In the wake of the WPATH files being released earlier this month, Ireland’s public health service the HSE said that new treatment plans for transgender patients will not have to follow the World Professional Association of Transgender Health (WPATH) guidelines.
According to the Irish Independent, the HSE previously committed to implementing the guidelines in 2020 at the request of organizations such as the Transgender Equality Network Ireland (TENI), despite resistance from doctors working in the country’s National Gender Service.
The HSE was asked if the new model of care being implemented by recent recruit Dr. Karl Neff will follow the WPATh guidance. In response the organization said, “This will be informed by the best evidence-based clinical care for individuals who express gender incongruence or dysphoria and emerging and evolving international evidence will be reviewed as part of this work.”
“There is no requirement for the outcome of this work to be aligned with the approach of any particular organization,” it added.
The doctors previously raised issues with the “affirmation care” model because it wouldn’t allow them to provide an adequate assessment of patients before prescribing cross-sex hormones or clearing them for surgery.
Their commitment changed after Journalist Mia Hughes published the WPATH files, which showed exchanges on WPATH internal message boards, and a video of a panel discussion at the Identity Evolution Workshop in which activist doctors disregarded questions about whether children can consent to medical procedures that have long-lasting side effects.

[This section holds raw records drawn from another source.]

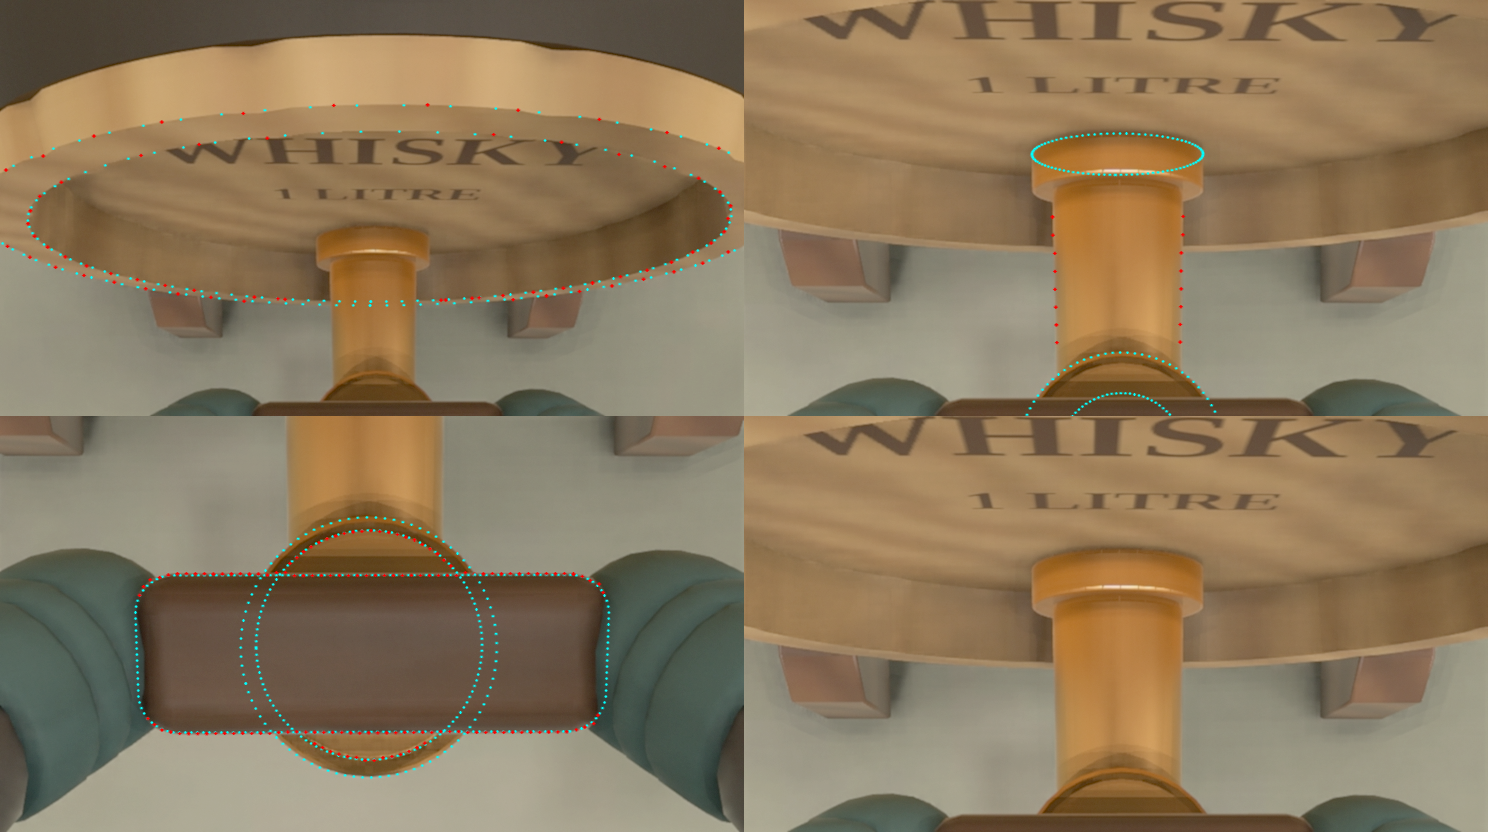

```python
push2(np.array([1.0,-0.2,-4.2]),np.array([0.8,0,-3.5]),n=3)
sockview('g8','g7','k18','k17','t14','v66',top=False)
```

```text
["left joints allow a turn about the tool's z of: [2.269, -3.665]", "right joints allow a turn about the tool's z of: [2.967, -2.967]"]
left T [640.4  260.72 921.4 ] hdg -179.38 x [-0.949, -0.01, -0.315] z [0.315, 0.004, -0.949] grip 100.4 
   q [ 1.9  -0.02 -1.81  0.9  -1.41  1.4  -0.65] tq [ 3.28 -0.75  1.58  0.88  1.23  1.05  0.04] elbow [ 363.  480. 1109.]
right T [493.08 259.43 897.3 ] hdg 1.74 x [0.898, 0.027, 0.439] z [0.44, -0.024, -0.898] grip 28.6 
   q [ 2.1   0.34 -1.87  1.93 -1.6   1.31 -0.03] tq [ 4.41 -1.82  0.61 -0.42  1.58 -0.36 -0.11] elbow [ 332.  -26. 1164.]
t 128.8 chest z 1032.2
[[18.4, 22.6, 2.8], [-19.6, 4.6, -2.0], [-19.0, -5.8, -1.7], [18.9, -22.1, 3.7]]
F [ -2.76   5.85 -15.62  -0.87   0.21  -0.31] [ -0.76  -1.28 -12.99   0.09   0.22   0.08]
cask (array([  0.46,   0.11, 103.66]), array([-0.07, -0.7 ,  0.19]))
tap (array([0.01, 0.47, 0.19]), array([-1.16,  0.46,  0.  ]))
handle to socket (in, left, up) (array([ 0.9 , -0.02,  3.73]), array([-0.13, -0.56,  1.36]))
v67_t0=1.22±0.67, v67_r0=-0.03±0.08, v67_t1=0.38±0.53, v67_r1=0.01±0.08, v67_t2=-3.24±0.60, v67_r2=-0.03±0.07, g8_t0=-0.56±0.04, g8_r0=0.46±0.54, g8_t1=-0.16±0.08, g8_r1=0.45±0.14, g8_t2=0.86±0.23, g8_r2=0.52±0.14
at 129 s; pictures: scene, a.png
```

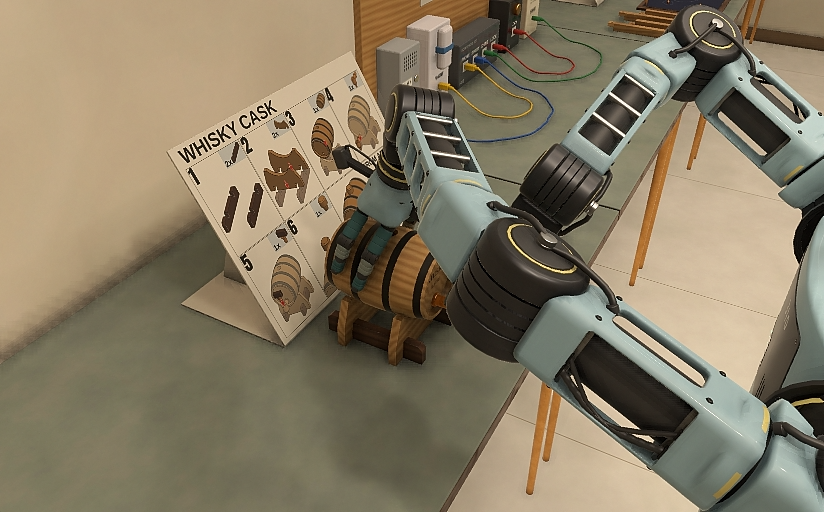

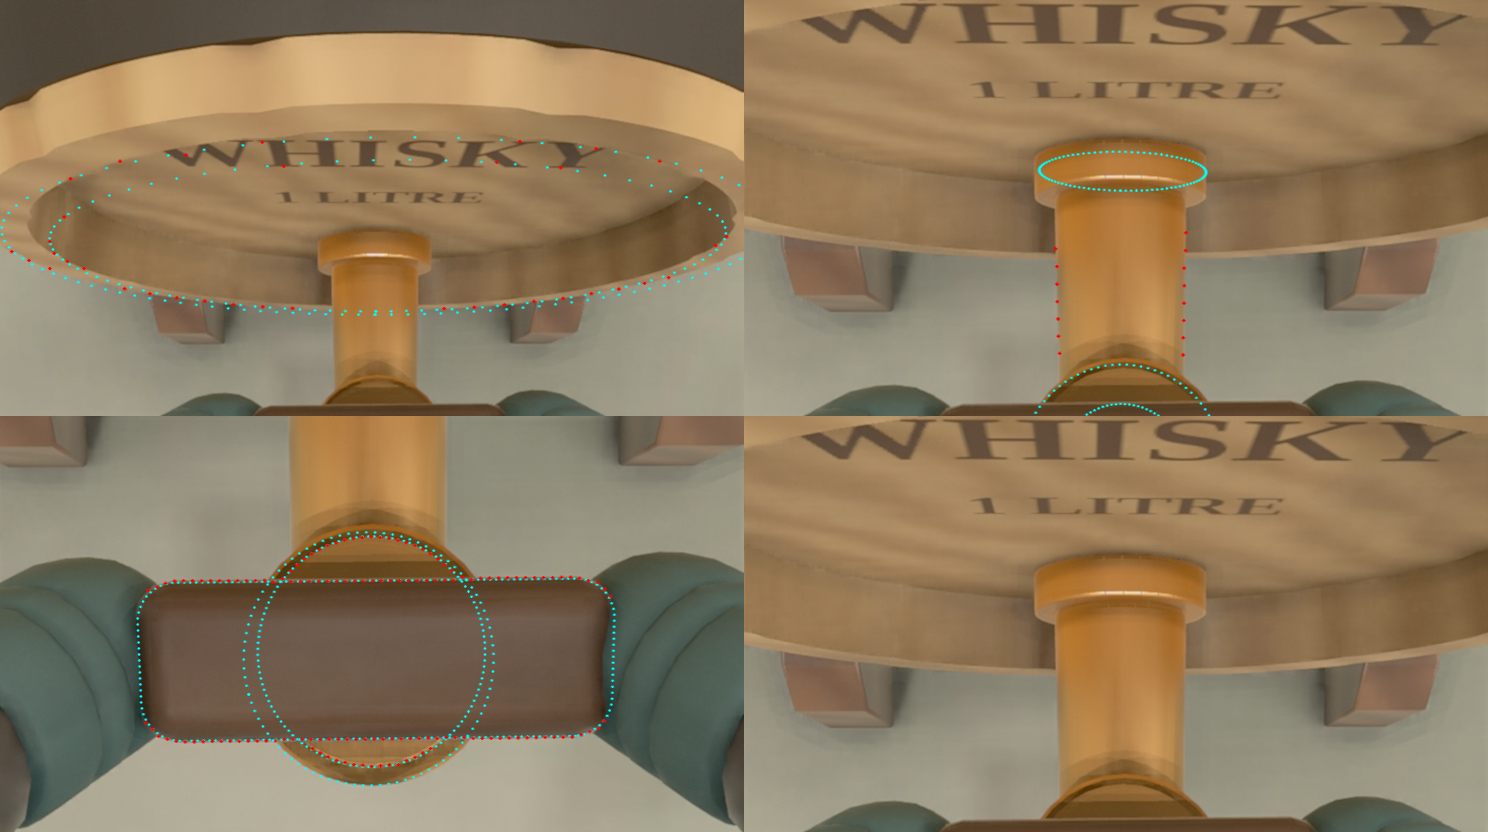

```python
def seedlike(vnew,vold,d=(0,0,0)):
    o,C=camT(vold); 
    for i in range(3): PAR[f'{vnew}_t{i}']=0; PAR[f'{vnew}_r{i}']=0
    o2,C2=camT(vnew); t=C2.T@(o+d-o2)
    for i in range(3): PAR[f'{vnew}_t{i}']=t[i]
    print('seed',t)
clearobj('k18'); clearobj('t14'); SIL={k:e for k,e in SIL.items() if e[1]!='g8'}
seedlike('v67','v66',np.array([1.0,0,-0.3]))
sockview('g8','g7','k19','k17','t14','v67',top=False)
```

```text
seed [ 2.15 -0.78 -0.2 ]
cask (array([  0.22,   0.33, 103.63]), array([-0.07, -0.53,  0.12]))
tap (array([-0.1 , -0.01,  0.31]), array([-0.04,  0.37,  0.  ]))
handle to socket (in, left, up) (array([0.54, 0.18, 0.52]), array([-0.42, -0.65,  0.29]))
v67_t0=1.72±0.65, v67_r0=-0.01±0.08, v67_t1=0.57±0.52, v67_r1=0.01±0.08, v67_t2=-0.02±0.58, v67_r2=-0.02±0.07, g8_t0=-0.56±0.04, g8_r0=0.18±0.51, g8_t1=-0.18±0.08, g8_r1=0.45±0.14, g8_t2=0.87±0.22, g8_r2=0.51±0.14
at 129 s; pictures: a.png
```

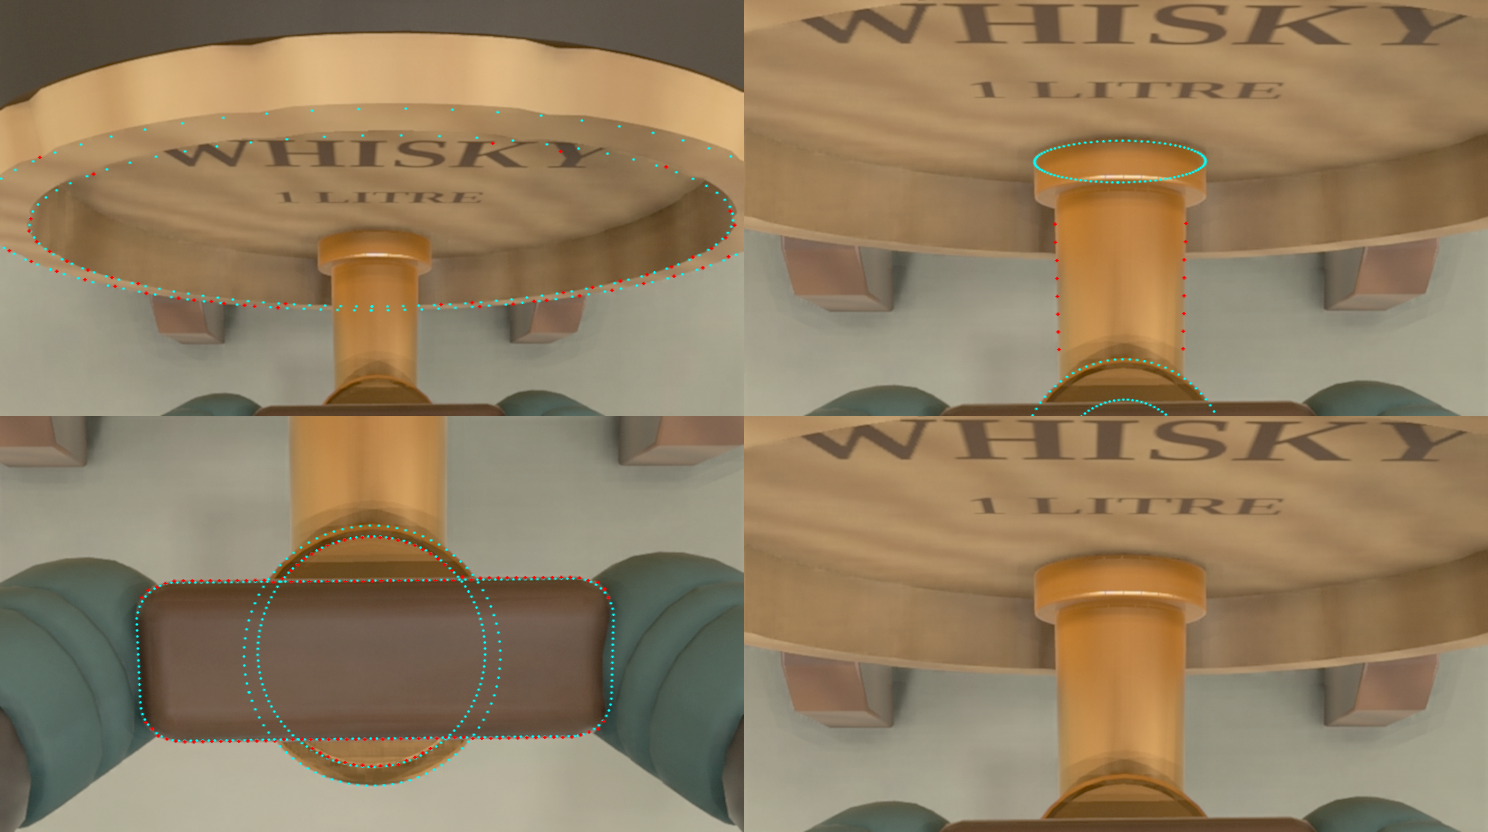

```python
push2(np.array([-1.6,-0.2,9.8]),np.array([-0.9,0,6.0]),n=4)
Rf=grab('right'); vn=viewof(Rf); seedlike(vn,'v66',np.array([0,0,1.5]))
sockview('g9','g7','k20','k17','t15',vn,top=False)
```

The communications on the message boards revealed that what doctors say publicly, is different than what they say in private. One example shared was WPATH president Marci Bowers saying that puberty blockers are “completely reversible” publicly but acknowledging that there is “no research” on how they will affect a person’s fertility on the message board.
Ireland is just the latest European country to shift course away from the affirmation model for treating gender-questioning children. In 2022 NHS England recommended that the use of puberty blockers should only be used as part of clinical trials. Several other countries have since followed suit.